Food Stamps

Kudos to the Tea Party and other Republicans in the House for their heroic efforts to limit food stamps.

They are a waste of money, and really don’t help anybody. The poor are poor before they receive food stamps, and they are still poor afterwards, though they might be a bit less hungry.

Besides, a lot of them squander the aid on unhealthy food like milk and bread.

We can learn a lot from India which has a lot of poor people. They don’t provide a lot of assistance, relying instead on the magic of the free market to solve the problem. (Chris Hedges)

For example, in Mumbai, a whole new hierarchy of entrepreneurial enterprisers has sprung up.

It starts at dawn with the garbage gleaners leaving their luxurious shanties at dawn to travel to the middle class slums where the pickings are better.

There, they separate the wheat from the chaff, so to speak, and bring the good stuff to the next higher level where more specialized entrepreneurs pay them for their discoveries.

(They’re the guys who live up on that hill).

These businessmen are more sophisticated. For example, one specializes in toothpaste tubes, another in tin cans, another in tampon applicators, etc.
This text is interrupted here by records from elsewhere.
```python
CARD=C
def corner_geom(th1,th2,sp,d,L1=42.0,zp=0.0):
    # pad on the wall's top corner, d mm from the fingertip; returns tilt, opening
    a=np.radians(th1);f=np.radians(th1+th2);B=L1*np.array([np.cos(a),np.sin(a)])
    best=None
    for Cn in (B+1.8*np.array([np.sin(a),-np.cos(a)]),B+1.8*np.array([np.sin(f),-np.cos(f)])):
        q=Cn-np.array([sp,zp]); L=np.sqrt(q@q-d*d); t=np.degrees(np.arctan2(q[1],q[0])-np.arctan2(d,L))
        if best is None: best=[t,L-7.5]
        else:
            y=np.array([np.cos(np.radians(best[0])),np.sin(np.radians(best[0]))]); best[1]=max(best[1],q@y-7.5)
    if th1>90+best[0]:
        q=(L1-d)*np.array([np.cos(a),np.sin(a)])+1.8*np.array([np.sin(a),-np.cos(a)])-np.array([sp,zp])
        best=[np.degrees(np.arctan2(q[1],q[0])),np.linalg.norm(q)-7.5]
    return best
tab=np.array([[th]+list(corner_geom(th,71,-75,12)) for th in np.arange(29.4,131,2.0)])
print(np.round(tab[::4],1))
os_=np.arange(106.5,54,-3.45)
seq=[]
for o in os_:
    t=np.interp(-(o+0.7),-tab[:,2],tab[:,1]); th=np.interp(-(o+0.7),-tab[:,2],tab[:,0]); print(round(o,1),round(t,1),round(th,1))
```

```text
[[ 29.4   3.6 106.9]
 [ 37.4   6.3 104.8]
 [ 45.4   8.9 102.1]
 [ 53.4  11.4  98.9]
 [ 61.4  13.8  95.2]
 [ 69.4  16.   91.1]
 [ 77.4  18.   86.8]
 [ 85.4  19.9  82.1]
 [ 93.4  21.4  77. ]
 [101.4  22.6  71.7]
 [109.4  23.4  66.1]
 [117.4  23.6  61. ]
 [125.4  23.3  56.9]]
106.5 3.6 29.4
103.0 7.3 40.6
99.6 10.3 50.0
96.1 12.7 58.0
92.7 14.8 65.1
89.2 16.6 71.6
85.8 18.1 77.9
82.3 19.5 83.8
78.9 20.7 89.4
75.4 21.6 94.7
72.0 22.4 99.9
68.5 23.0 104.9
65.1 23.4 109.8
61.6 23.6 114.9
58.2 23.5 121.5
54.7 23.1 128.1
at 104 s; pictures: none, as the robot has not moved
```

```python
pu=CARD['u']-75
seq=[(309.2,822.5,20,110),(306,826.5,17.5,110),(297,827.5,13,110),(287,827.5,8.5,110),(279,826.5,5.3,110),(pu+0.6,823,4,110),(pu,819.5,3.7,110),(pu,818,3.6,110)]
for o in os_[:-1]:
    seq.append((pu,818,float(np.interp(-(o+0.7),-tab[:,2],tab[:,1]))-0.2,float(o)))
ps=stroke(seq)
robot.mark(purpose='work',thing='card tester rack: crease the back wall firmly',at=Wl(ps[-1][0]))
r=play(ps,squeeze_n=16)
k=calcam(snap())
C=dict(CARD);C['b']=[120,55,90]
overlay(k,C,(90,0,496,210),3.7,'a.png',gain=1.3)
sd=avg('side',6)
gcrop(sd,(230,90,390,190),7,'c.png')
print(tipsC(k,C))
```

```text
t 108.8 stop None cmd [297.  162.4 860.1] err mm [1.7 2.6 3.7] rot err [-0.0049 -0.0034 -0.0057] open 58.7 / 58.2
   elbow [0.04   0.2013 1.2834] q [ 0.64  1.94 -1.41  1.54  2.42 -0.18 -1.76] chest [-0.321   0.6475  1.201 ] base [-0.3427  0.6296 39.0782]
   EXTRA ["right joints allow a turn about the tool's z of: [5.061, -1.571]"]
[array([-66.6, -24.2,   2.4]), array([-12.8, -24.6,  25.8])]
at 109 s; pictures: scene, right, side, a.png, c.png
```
Some of them do quite well for themselves. The “Tin Can Czar” (who wishes to remain nameless) actually earned so much last year, that he was able to paint his shack! (It’s the blue one).

And the government doesn’t have to spend money on garbage collection.

Meanwhile, back in the good old USA, Kansas Rep. Tim Huelskamp is leading the charge.

His message is simple: Food stamps create dependency, and they cost too much.

Huelskamp IS able to see a need for some federal aid however.

His brother’s farm received $1.6 million in federal subsidies from 1995 to 2011.

His parents’ farm has also received subsidies. The farm took in $1.1 million in federal farms subsidies from 1995 to 2009.

In 2002, Huelskamp himself picked up $258,000 in disaster subsidies.

(The congressman has made very little income from farming, according to his financial disclosure forms. In 2011, he made $4,000 on farming, along with additional money he made renting out farmland. The previous year, his farming earned him close to $6,000.)

 

Last August, Huelskamp voted in favor of $383 million in agriculture disaster aid. The congressman defended his vote: “I thought it was fiscally responsible,” he said. (Huffington Post)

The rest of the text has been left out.